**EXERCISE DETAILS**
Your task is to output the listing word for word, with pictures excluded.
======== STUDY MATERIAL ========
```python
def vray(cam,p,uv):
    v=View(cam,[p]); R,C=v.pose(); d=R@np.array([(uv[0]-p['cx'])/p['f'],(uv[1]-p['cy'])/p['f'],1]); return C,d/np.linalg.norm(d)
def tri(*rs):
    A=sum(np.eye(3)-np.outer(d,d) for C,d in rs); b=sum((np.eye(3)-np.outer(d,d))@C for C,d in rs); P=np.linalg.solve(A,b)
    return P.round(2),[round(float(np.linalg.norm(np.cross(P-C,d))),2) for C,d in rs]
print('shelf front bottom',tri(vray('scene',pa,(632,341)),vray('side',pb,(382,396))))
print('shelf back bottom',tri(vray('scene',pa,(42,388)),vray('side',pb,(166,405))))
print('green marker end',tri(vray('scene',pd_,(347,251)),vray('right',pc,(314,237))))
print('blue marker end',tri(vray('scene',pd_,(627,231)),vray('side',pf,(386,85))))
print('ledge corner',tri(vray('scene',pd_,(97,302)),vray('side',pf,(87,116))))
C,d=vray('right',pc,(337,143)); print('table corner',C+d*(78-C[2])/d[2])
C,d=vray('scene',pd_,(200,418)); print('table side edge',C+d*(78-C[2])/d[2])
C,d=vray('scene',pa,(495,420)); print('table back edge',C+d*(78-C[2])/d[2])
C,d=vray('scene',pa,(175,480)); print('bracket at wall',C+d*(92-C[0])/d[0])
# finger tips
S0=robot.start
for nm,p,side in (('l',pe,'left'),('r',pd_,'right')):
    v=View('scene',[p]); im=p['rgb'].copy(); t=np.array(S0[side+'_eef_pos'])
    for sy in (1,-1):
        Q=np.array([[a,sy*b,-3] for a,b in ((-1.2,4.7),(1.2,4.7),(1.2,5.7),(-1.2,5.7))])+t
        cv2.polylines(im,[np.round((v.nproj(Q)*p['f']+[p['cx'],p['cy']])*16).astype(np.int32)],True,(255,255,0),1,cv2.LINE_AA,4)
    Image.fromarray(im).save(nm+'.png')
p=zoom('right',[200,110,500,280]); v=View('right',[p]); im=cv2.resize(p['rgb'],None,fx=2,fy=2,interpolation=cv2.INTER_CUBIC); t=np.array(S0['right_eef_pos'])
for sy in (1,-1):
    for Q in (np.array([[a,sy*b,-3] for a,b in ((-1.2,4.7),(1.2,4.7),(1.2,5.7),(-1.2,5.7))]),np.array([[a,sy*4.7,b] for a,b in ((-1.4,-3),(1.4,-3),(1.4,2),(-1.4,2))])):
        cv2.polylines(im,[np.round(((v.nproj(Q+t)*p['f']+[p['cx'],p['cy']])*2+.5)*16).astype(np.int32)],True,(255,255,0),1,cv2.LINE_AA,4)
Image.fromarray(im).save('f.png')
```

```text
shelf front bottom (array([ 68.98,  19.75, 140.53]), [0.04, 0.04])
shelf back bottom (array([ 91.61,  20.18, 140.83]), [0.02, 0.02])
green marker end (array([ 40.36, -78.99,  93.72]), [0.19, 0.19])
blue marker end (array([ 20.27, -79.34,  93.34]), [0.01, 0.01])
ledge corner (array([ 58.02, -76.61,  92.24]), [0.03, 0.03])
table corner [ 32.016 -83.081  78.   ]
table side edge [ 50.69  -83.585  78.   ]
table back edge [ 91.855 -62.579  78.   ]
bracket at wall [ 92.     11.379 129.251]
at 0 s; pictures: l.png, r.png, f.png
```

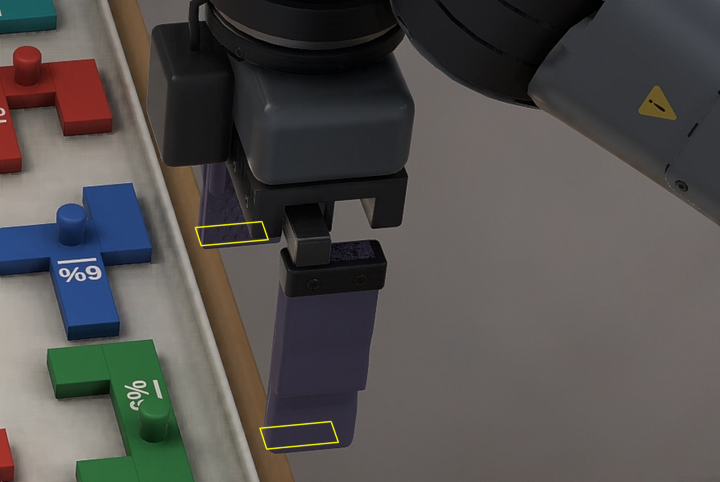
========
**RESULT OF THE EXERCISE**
```python
def vray(cam,p,uv):
    v=View(cam,[p]); R,C=v.pose(); d=R@np.array([(uv[0]-p['cx'])/p['f'],(uv[1]-p['cy'])/p['f'],1]); return C,d/np.linalg.norm(d)
def tri(*rs):
    A=sum(np.eye(3)-np.outer(d,d) for C,d in rs); b=sum((np.eye(3)-np.outer(d,d))@C for C,d in rs); P=np.linalg.solve(A,b)
    return P.round(2),[round(float(np.linalg.norm(np.cross(P-C,d))),2) for C,d in rs]
print('shelf front bottom',tri(vray('scene',pa,(632,341)),vray('side',pb,(382,396))))
print('shelf back bottom',tri(vray('scene',pa,(42,388)),vray('side',pb,(166,405))))
print('green marker end',tri(vray('scene',pd_,(347,251)),vray('right',pc,(314,237))))
print('blue marker end',tri(vray('scene',pd_,(627,231)),vray('side',pf,(386,85))))
print('ledge corner',tri(vray('scene',pd_,(97,302)),vray('side',pf,(87,116))))
C,d=vray('right',pc,(337,143)); print('table corner',C+d*(78-C[2])/d[2])
C,d=vray('scene',pd_,(200,418)); print('table side edge',C+d*(78-C[2])/d[2])
C,d=vray('scene',pa,(495,420)); print('table back edge',C+d*(78-C[2])/d[2])
C,d=vray('scene',pa,(175,480)); print('bracket at wall',C+d*(92-C[0])/d[0])
# finger tips
S0=robot.start
for nm,p,side in (('l',pe,'left'),('r',pd_,'right')):
    v=View('scene',[p]); im=p['rgb'].copy(); t=np.array(S0[side+'_eef_pos'])
    for sy in (1,-1):
        Q=np.array([[a,sy*b,-3] for a,b in ((-1.2,4.7),(1.2,4.7),(1.2,5.7),(-1.2,5.7))])+t
        cv2.polylines(im,[np.round((v.nproj(Q)*p['f']+[p['cx'],p['cy']])*16).astype(np.int32)],True,(255,255,0),1,cv2.LINE_AA,4)
    Image.fromarray(im).save(nm+'.png')
p=zoom('right',[200,110,500,280]); v=View('right',[p]); im=cv2.resize(p['rgb'],None,fx=2,fy=2,interpolation=cv2.INTER_CUBIC); t=np.array(S0['right_eef_pos'])
for sy in (1,-1):
    for Q in (np.array([[a,sy*b,-3] for a,b in ((-1.2,4.7),(1.2,4.7),(1.2,5.7),(-1.2,5.7))]),np.array([[a,sy*4.7,b] for a,b in ((-1.4,-3),(1.4,-3),(1.4,2),(-1.4,2))])):
        cv2.polylines(im,[np.round(((v.nproj(Q+t)*p['f']+[p['cx'],p['cy']])*2+.5)*16).astype(np.int32)],True,(255,255,0),1,cv2.LINE_AA,4)
Image.fromarray(im).save('f.png')
```

```text
shelf front bottom (array([ 68.98,  19.75, 140.53]), [0.04, 0.04])
shelf back bottom (array([ 91.61,  20.18, 140.83]), [0.02, 0.02])
green marker end (array([ 40.36, -78.99,  93.72]), [0.19, 0.19])
blue marker end (array([ 20.27, -79.34,  93.34]), [0.01, 0.01])
ledge corner (array([ 58.02, -76.61,  92.24]), [0.03, 0.03])
table corner [ 32.016 -83.081  78.   ]
table side edge [ 50.69  -83.585  78.   ]
table back edge [ 91.855 -62.579  78.   ]
bracket at wall [ 92.     11.379 129.251]
at 0 s; pictures: l.png, r.png, f.png
```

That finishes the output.